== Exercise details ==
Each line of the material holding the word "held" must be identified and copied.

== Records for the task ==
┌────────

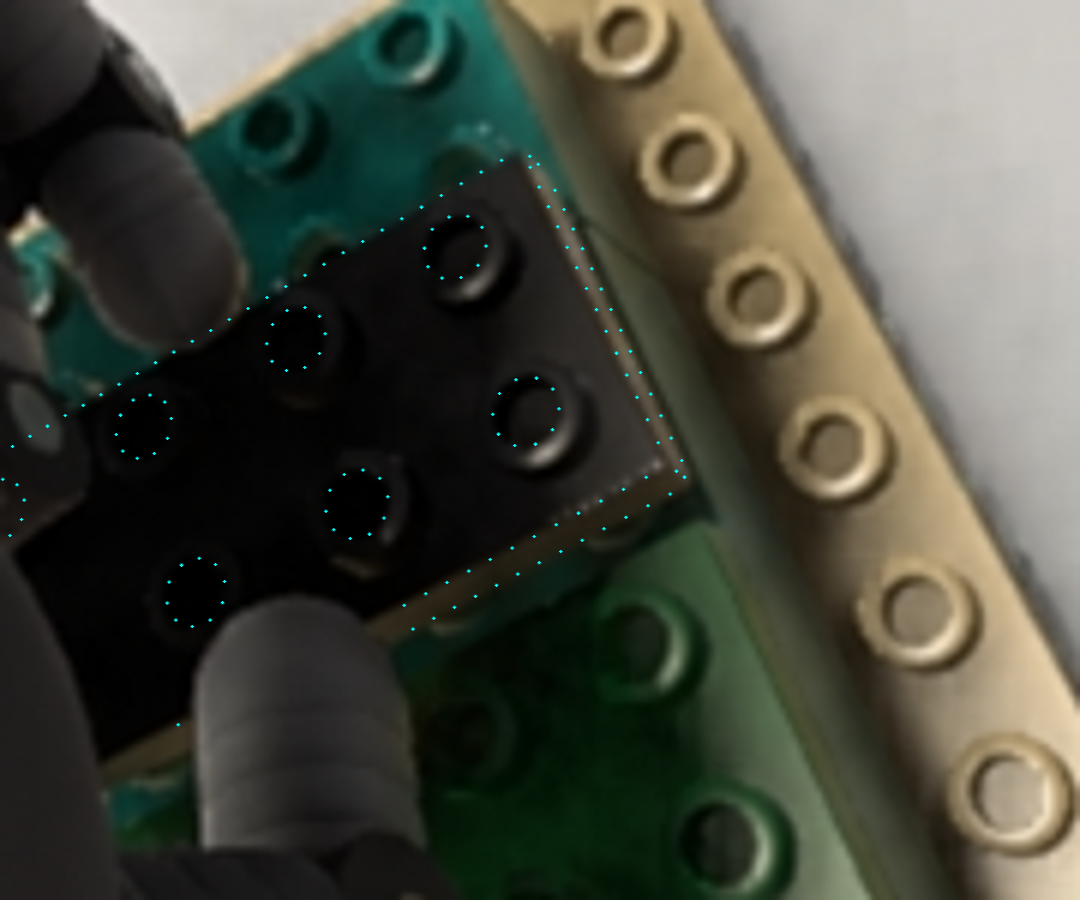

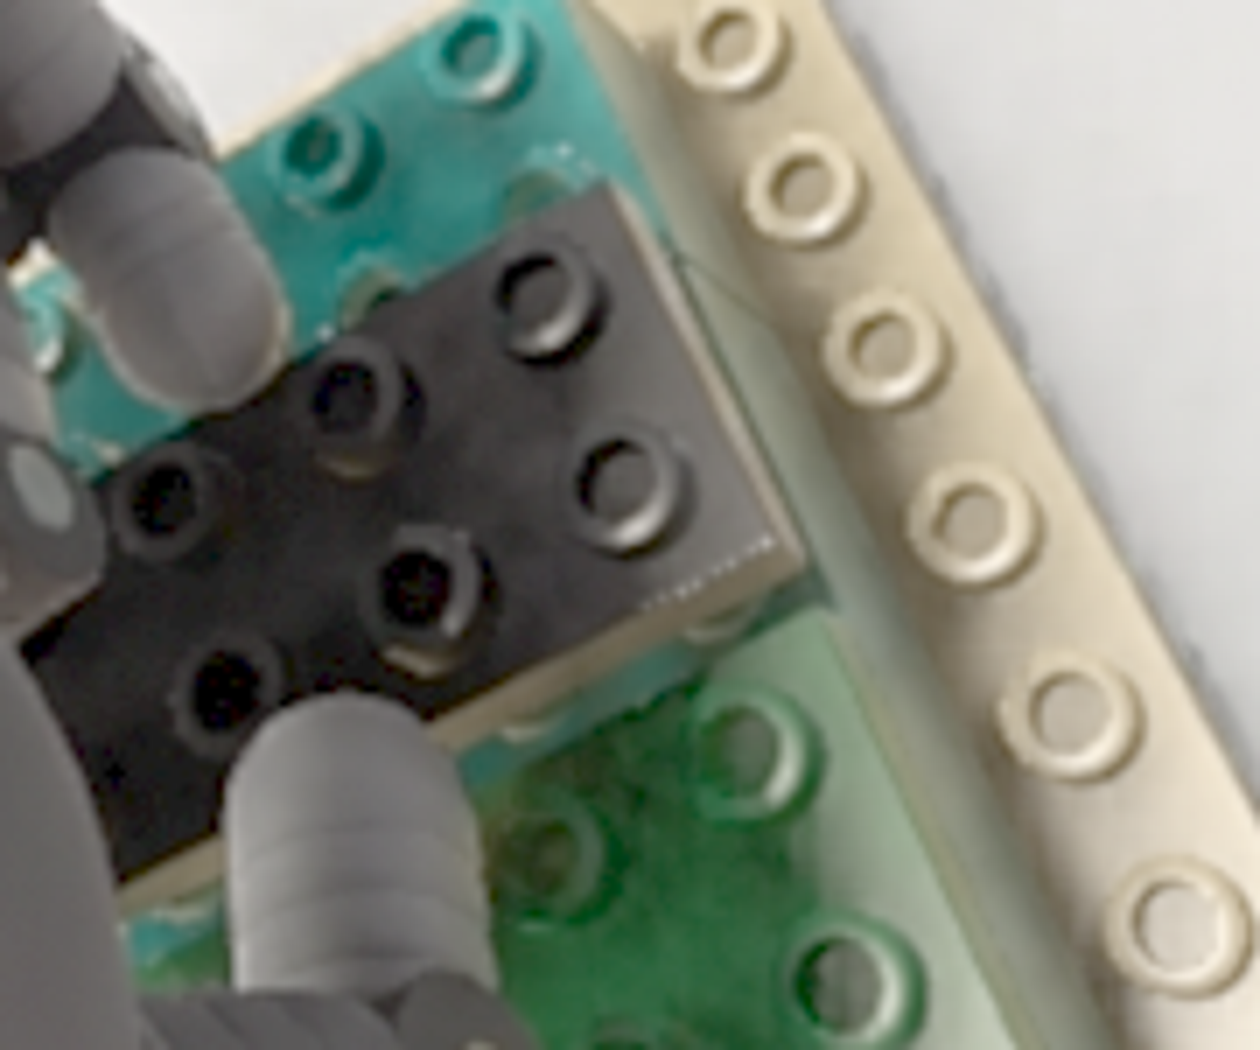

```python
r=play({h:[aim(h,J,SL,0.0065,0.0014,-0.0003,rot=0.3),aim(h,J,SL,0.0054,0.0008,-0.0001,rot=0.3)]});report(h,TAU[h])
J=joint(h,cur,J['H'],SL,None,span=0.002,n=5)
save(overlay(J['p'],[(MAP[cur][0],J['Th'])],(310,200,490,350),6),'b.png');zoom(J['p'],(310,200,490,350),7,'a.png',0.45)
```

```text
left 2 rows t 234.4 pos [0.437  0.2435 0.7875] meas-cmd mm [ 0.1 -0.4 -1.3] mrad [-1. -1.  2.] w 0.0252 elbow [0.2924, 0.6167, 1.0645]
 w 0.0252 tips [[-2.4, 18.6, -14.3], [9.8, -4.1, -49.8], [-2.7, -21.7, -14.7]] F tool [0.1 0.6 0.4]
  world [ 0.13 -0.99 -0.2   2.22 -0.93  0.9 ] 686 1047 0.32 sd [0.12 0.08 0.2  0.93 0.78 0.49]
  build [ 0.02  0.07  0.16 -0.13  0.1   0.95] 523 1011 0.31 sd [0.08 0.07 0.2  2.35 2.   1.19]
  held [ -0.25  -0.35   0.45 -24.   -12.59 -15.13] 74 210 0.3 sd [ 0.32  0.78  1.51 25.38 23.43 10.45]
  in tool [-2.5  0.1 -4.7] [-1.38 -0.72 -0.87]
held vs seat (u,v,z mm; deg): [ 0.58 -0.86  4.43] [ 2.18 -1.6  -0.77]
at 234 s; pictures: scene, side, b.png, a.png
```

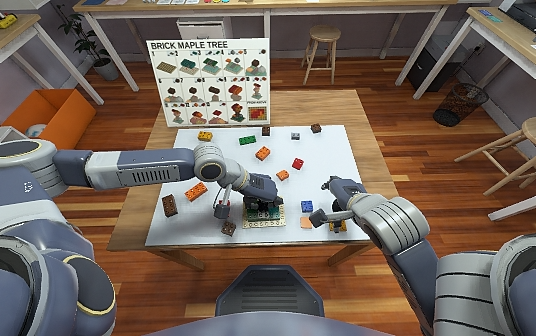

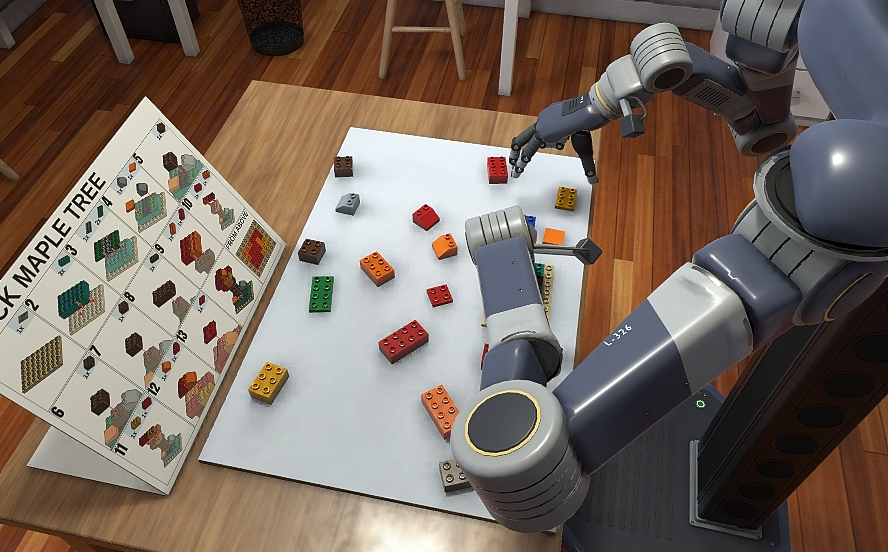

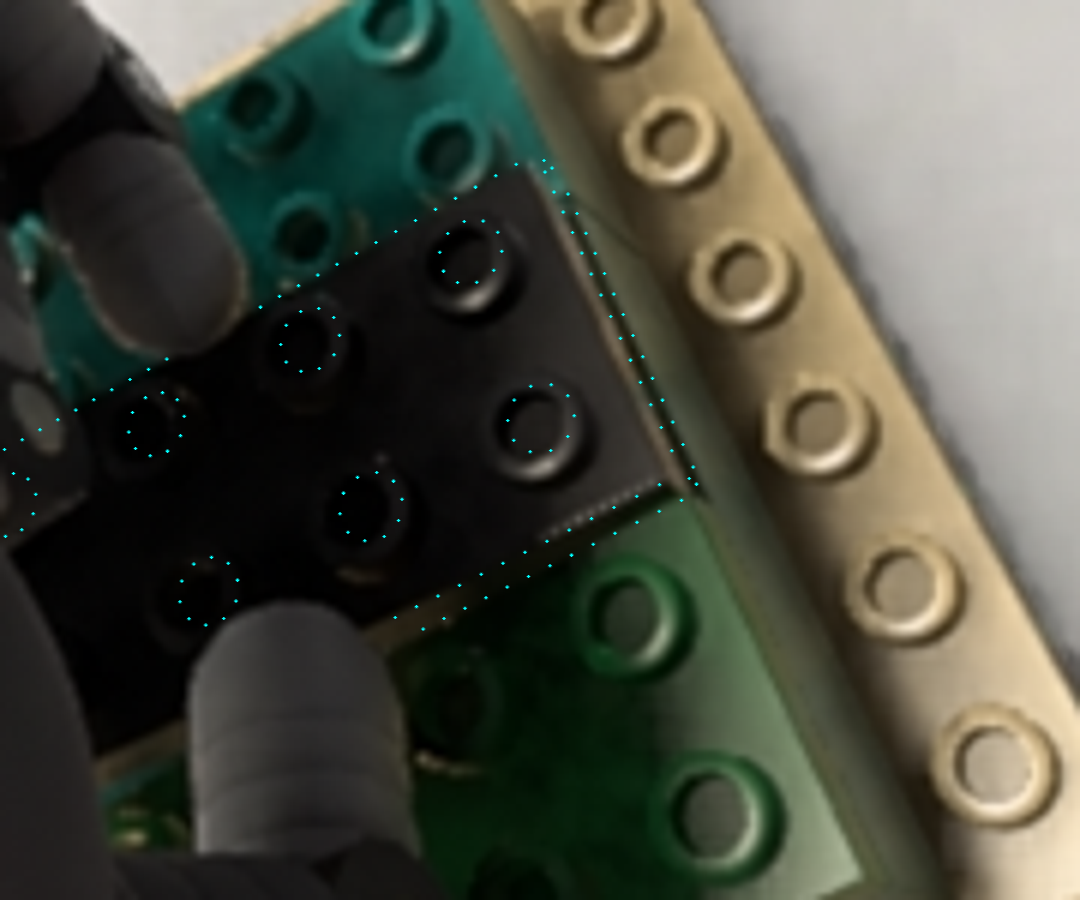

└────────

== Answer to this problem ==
  held [ -0.25  -0.35   0.45 -24.   -12.59 -15.13] 74 210 0.3 sd [ 0.32  0.78  1.51 25.38 23.43 10.45]
held vs seat (u,v,z mm; deg): [ 0.58 -0.86  4.43] [ 2.18 -1.6  -0.77]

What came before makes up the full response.